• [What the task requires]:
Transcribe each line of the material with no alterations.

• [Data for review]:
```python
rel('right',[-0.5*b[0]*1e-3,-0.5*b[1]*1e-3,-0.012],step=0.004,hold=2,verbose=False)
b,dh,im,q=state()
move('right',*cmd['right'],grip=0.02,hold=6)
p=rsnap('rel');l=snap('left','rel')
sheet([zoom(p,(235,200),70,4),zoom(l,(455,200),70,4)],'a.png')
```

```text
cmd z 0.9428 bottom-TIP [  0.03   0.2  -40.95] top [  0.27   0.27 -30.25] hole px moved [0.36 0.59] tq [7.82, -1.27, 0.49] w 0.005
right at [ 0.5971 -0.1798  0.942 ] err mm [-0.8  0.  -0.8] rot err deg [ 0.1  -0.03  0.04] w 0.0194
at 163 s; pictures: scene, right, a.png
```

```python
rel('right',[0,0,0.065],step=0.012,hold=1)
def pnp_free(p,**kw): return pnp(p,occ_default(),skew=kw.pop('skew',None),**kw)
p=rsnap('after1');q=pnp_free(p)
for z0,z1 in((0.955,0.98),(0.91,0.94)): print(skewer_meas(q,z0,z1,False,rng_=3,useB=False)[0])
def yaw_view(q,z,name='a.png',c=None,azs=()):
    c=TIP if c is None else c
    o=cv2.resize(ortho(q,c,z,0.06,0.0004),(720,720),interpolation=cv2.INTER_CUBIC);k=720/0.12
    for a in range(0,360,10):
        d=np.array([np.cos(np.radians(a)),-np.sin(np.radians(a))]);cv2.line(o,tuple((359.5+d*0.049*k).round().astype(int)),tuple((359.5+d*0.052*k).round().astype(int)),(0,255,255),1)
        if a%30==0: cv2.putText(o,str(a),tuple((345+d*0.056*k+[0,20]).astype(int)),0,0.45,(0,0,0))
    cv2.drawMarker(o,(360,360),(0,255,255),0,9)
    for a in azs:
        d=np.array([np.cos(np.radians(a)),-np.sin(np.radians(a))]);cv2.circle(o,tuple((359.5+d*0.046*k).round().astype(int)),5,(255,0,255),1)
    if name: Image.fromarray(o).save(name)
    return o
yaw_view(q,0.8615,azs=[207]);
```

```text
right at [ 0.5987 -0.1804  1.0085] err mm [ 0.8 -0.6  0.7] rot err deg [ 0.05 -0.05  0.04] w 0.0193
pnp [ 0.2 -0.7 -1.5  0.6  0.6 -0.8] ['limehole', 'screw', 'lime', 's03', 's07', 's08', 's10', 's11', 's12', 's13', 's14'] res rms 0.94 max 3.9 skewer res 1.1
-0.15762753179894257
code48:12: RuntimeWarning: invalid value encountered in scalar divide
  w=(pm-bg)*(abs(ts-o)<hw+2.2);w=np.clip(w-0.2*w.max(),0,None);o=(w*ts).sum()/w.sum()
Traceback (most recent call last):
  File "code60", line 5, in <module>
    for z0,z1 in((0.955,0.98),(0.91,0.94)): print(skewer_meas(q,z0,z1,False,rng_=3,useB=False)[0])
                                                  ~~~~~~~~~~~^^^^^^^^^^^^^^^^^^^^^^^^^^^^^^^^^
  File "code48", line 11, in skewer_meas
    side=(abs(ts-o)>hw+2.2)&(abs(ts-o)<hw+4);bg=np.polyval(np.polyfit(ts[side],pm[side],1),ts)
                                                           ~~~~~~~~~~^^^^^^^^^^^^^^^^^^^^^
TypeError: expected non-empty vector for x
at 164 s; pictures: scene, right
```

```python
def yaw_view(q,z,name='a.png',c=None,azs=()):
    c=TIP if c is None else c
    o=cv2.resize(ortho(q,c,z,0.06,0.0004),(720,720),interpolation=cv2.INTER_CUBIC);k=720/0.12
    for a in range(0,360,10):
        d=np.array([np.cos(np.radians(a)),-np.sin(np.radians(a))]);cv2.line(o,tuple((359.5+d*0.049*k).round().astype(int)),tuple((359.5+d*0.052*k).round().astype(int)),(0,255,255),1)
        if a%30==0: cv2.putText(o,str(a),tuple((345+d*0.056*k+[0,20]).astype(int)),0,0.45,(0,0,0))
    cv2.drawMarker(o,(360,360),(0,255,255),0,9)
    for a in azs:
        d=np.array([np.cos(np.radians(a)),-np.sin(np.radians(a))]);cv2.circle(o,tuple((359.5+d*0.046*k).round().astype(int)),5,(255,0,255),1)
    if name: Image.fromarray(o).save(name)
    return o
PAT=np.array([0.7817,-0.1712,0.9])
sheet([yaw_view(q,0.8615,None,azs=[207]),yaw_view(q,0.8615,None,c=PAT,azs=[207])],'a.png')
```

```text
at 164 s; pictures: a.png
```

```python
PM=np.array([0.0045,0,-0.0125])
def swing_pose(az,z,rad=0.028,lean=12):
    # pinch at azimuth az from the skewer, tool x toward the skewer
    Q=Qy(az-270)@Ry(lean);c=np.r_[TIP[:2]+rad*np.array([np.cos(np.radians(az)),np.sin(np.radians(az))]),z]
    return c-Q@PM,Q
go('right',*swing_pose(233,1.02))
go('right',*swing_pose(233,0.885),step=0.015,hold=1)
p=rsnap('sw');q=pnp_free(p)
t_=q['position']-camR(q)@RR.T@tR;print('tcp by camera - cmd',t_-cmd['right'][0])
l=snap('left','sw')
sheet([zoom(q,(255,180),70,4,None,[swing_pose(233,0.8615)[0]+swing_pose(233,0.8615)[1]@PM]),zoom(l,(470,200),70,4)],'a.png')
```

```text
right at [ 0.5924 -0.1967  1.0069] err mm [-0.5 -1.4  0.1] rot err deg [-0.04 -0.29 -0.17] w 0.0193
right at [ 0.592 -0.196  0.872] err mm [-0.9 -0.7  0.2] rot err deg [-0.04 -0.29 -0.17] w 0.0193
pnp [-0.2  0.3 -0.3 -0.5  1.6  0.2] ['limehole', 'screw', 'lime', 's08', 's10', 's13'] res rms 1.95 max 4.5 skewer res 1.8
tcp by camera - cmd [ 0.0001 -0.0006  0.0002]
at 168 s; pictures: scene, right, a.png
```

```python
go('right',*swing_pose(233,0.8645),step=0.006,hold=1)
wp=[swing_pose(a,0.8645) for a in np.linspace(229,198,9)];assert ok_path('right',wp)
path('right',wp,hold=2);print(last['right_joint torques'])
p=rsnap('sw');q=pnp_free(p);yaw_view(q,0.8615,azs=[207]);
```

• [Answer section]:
```python
rel('right',[-0.5*b[0]*1e-3,-0.5*b[1]*1e-3,-0.012],step=0.004,hold=2,verbose=False)
b,dh,im,q=state()
move('right',*cmd['right'],grip=0.02,hold=6)
p=rsnap('rel');l=snap('left','rel')
sheet([zoom(p,(235,200),70,4),zoom(l,(455,200),70,4)],'a.png')
```

```text
cmd z 0.9428 bottom-TIP [  0.03   0.2  -40.95] top [  0.27   0.27 -30.25] hole px moved [0.36 0.59] tq [7.82, -1.27, 0.49] w 0.005
right at [ 0.5971 -0.1798  0.942 ] err mm [-0.8  0.  -0.8] rot err deg [ 0.1  -0.03  0.04] w 0.0194
at 163 s; pictures: scene, right, a.png
```

```python
rel('right',[0,0,0.065],step=0.012,hold=1)
def pnp_free(p,**kw): return pnp(p,occ_default(),skew=kw.pop('skew',None),**kw)
p=rsnap('after1');q=pnp_free(p)
for z0,z1 in((0.955,0.98),(0.91,0.94)): print(skewer_meas(q,z0,z1,False,rng_=3,useB=False)[0])
def yaw_view(q,z,name='a.png',c=None,azs=()):
    c=TIP if c is None else c
    o=cv2.resize(ortho(q,c,z,0.06,0.0004),(720,720),interpolation=cv2.INTER_CUBIC);k=720/0.12
    for a in range(0,360,10):
        d=np.array([np.cos(np.radians(a)),-np.sin(np.radians(a))]);cv2.line(o,tuple((359.5+d*0.049*k).round().astype(int)),tuple((359.5+d*0.052*k).round().astype(int)),(0,255,255),1)
        if a%30==0: cv2.putText(o,str(a),tuple((345+d*0.056*k+[0,20]).astype(int)),0,0.45,(0,0,0))
    cv2.drawMarker(o,(360,360),(0,255,255),0,9)
    for a in azs:
        d=np.array([np.cos(np.radians(a)),-np.sin(np.radians(a))]);cv2.circle(o,tuple((359.5+d*0.046*k).round().astype(int)),5,(255,0,255),1)
    if name: Image.fromarray(o).save(name)
    return o
yaw_view(q,0.8615,azs=[207]);
```

```text
right at [ 0.5987 -0.1804  1.0085] err mm [ 0.8 -0.6  0.7] rot err deg [ 0.05 -0.05  0.04] w 0.0193
pnp [ 0.2 -0.7 -1.5  0.6  0.6 -0.8] ['limehole', 'screw', 'lime', 's03', 's07', 's08', 's10', 's11', 's12', 's13', 's14'] res rms 0.94 max 3.9 skewer res 1.1
-0.15762753179894257
code48:12: RuntimeWarning: invalid value encountered in scalar divide
  w=(pm-bg)*(abs(ts-o)<hw+2.2);w=np.clip(w-0.2*w.max(),0,None);o=(w*ts).sum()/w.sum()
Traceback (most recent call last):
  File "code60", line 5, in <module>
    for z0,z1 in((0.955,0.98),(0.91,0.94)): print(skewer_meas(q,z0,z1,False,rng_=3,useB=False)[0])
                                                  ~~~~~~~~~~~^^^^^^^^^^^^^^^^^^^^^^^^^^^^^^^^^
  File "code48", line 11, in skewer_meas
    side=(abs(ts-o)>hw+2.2)&(abs(ts-o)<hw+4);bg=np.polyval(np.polyfit(ts[side],pm[side],1),ts)
                                                           ~~~~~~~~~~^^^^^^^^^^^^^^^^^^^^^
TypeError: expected non-empty vector for x
at 164 s; pictures: scene, right
```

```python
def yaw_view(q,z,name='a.png',c=None,azs=()):
    c=TIP if c is None else c
    o=cv2.resize(ortho(q,c,z,0.06,0.0004),(720,720),interpolation=cv2.INTER_CUBIC);k=720/0.12
    for a in range(0,360,10):
        d=np.array([np.cos(np.radians(a)),-np.sin(np.radians(a))]);cv2.line(o,tuple((359.5+d*0.049*k).round().astype(int)),tuple((359.5+d*0.052*k).round().astype(int)),(0,255,255),1)
        if a%30==0: cv2.putText(o,str(a),tuple((345+d*0.056*k+[0,20]).astype(int)),0,0.45,(0,0,0))
    cv2.drawMarker(o,(360,360),(0,255,255),0,9)
    for a in azs:
        d=np.array([np.cos(np.radians(a)),-np.sin(np.radians(a))]);cv2.circle(o,tuple((359.5+d*0.046*k).round().astype(int)),5,(255,0,255),1)
    if name: Image.fromarray(o).save(name)
    return o
PAT=np.array([0.7817,-0.1712,0.9])
sheet([yaw_view(q,0.8615,None,azs=[207]),yaw_view(q,0.8615,None,c=PAT,azs=[207])],'a.png')
```

```text
at 164 s; pictures: a.png
```

```python
PM=np.array([0.0045,0,-0.0125])
def swing_pose(az,z,rad=0.028,lean=12):
    # pinch at azimuth az from the skewer, tool x toward the skewer
    Q=Qy(az-270)@Ry(lean);c=np.r_[TIP[:2]+rad*np.array([np.cos(np.radians(az)),np.sin(np.radians(az))]),z]
    return c-Q@PM,Q
go('right',*swing_pose(233,1.02))
go('right',*swing_pose(233,0.885),step=0.015,hold=1)
p=rsnap('sw');q=pnp_free(p)
t_=q['position']-camR(q)@RR.T@tR;print('tcp by camera - cmd',t_-cmd['right'][0])
l=snap('left','sw')
sheet([zoom(q,(255,180),70,4,None,[swing_pose(233,0.8615)[0]+swing_pose(233,0.8615)[1]@PM]),zoom(l,(470,200),70,4)],'a.png')
```

```text
right at [ 0.5924 -0.1967  1.0069] err mm [-0.5 -1.4  0.1] rot err deg [-0.04 -0.29 -0.17] w 0.0193
right at [ 0.592 -0.196  0.872] err mm [-0.9 -0.7  0.2] rot err deg [-0.04 -0.29 -0.17] w 0.0193
pnp [-0.2  0.3 -0.3 -0.5  1.6  0.2] ['limehole', 'screw', 'lime', 's08', 's10', 's13'] res rms 1.95 max 4.5 skewer res 1.8
tcp by camera - cmd [ 0.0001 -0.0006  0.0002]
at 168 s; pictures: scene, right, a.png
```

```python
go('right',*swing_pose(233,0.8645),step=0.006,hold=1)
wp=[swing_pose(a,0.8645) for a in np.linspace(229,198,9)];assert ok_path('right',wp)
path('right',wp,hold=2);print(last['right_joint torques'])
p=rsnap('sw');q=pnp_free(p);yaw_view(q,0.8615,azs=[207]);
```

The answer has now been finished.